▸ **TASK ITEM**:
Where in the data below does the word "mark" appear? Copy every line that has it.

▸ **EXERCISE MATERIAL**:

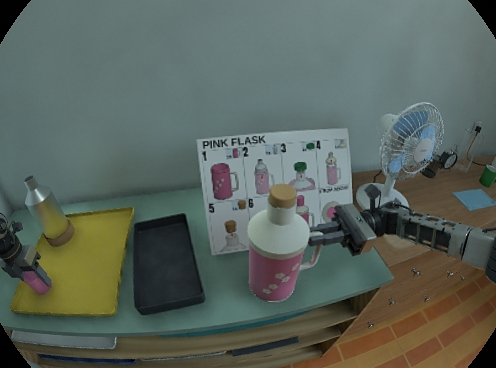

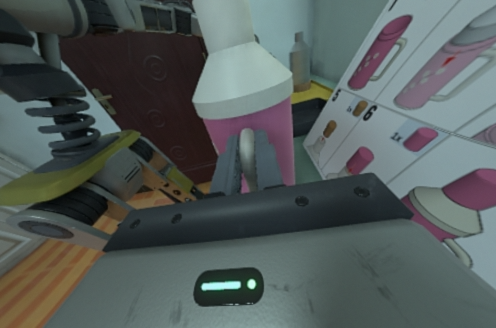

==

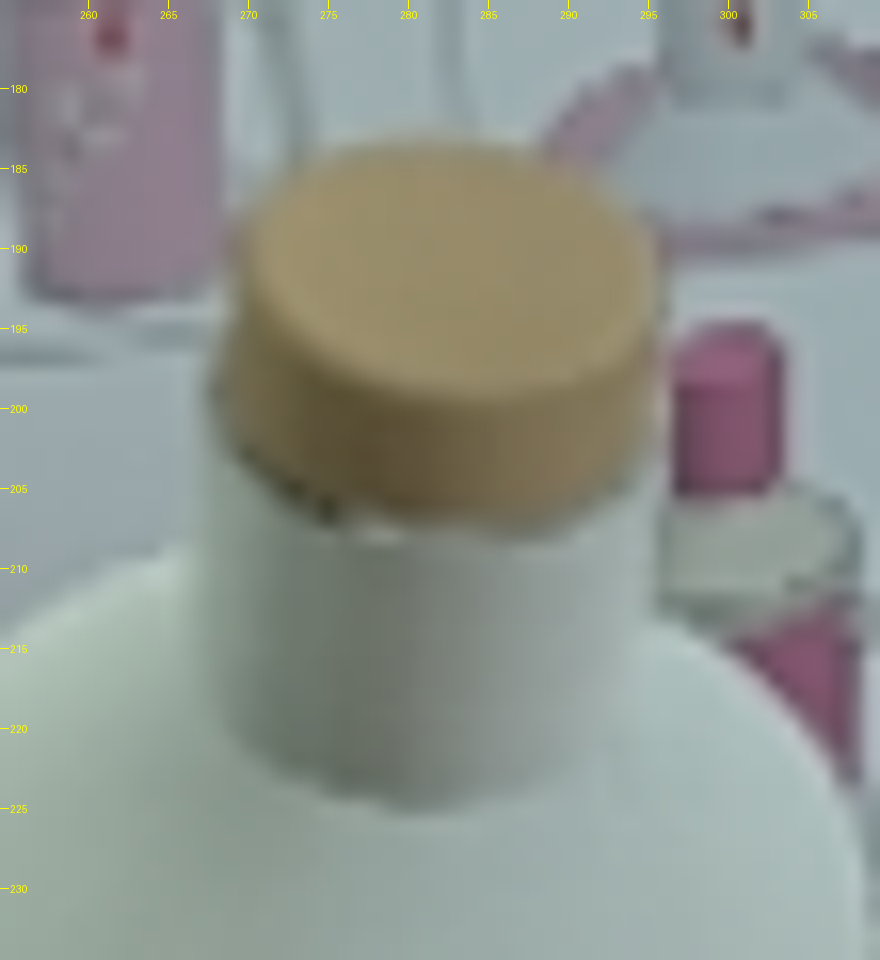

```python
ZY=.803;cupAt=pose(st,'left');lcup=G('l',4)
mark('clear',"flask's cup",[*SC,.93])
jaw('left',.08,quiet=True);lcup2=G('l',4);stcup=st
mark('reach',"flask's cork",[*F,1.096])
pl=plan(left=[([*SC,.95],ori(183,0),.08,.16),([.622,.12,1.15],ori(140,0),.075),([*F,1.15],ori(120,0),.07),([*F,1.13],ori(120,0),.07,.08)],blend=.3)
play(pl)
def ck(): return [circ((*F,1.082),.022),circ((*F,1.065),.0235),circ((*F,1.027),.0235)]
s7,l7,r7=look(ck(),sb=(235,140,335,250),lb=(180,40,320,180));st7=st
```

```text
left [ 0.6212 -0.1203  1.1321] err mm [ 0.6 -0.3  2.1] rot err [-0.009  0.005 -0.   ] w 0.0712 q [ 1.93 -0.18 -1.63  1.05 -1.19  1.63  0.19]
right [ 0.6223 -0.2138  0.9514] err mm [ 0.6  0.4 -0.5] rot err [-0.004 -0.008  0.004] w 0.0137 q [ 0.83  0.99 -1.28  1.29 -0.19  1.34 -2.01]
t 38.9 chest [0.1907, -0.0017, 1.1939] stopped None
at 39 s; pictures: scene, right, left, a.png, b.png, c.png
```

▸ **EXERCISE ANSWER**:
mark('clear',"flask's cup",[*SC,.93])
mark('reach',"flask's cork",[*F,1.096])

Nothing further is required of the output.